Mike: Mr. Mitt, if you’re listening or any of your pals are listening, people go to prison for that. He was either lying there or he’s lying to the American public right now because he’s so embarrassed about stories like the one you’re telling where he goes into a company like CRC. Tell us the CRC massive debt story so we can understand how he takes money from all of us and puts it in his pocket.
Richard: CRC is a horror story because there you’re talking about an organization that was supposed to be, among other things, treating kids. You’re talking about leveraging a lot of money for the treatment of kids with problems. Horrible things happened because they were really trying to leverage as much money out of it as they could.
Mike: By the way, I can’t even count the number of times they’ve been sued. CRCs been sued …
Richard: They’ve been sued over and over again for torturing kids. I mean, the details are horrifying.
Mike: Yes, they are.
Richard: Kids forced to wear clothes soaked in their own urine as punishment because they weren’t allowed to change their clothes or go to the bathroom, and just torture and graphic … children 14, 15-years-old committing suicide and this company going out and convincing parents that they could solve their son’s or daughter’s problem.
Mike: R.J., Mitt knows exactly what goes on there. He knows about the lawsuits. Even though the lawsuits have been hidden from the public, they’ve been hidden, literally. You have … the lawyers that settle the cases are not allowed to talk about it. The judges seal the records to where we don’t see but we know what’s happened. They’ve leveraged the company. They’ve de-staffed, understaffed, undertrained, they’ve put any bumpkin in there that’ll fill a warm body and they have them taking care of kids that are in such critical, emotional … having such critically, emotional problems that the kids are committing suicide. They’re doing the things that you’re talking about right now, right as we speak. CRC is alive and well, isn’t it?
Richard: Yes. It was put ….
Mike: I don’t know if it’s well. It’s alive.
Richard: They’ll hire some minimum wage, untrained person. There was a case where they didn’t see the warning signs of impending death in a teenager because they were just minimum wage kids themselves. Then that child died. Again, settled out … details not available. It’s a horror story.
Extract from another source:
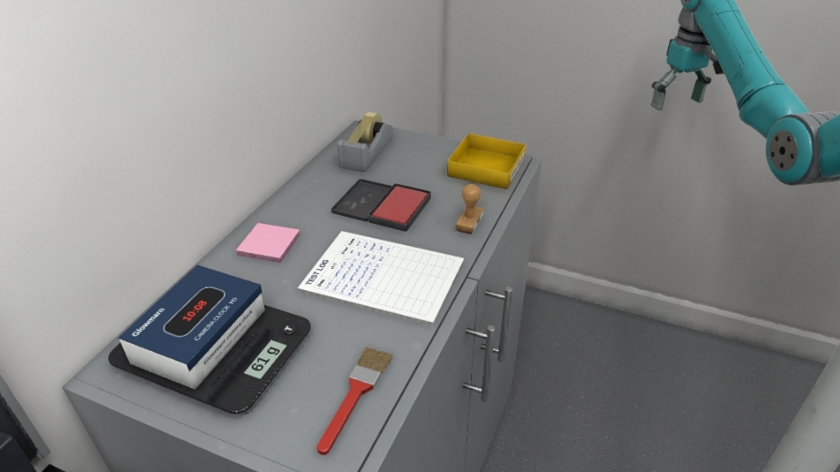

They’ll do what they have to do to make a buRichard: ck, to cut corners because that’s the system they represent.
Mike: R.J. Eskow, great work. I mean great work.
Richard: Thanks, man.
Mike: I’m just really impressed with this story because I see it firsthand. We handle Whistleblower cases. We handle people who tell these stories. They call our offices from all over the country. They tell us these stories. You know what? Your story nailed it. Your story is one of the most accurate … it just unfolds exactly like the stories we’re told all the time, mostly from the healthcare industry where these ‘whistleblowers’ come forth and they say, “Look, this is a company that’s stealing from the government and so … very important. Keep this work up, okay?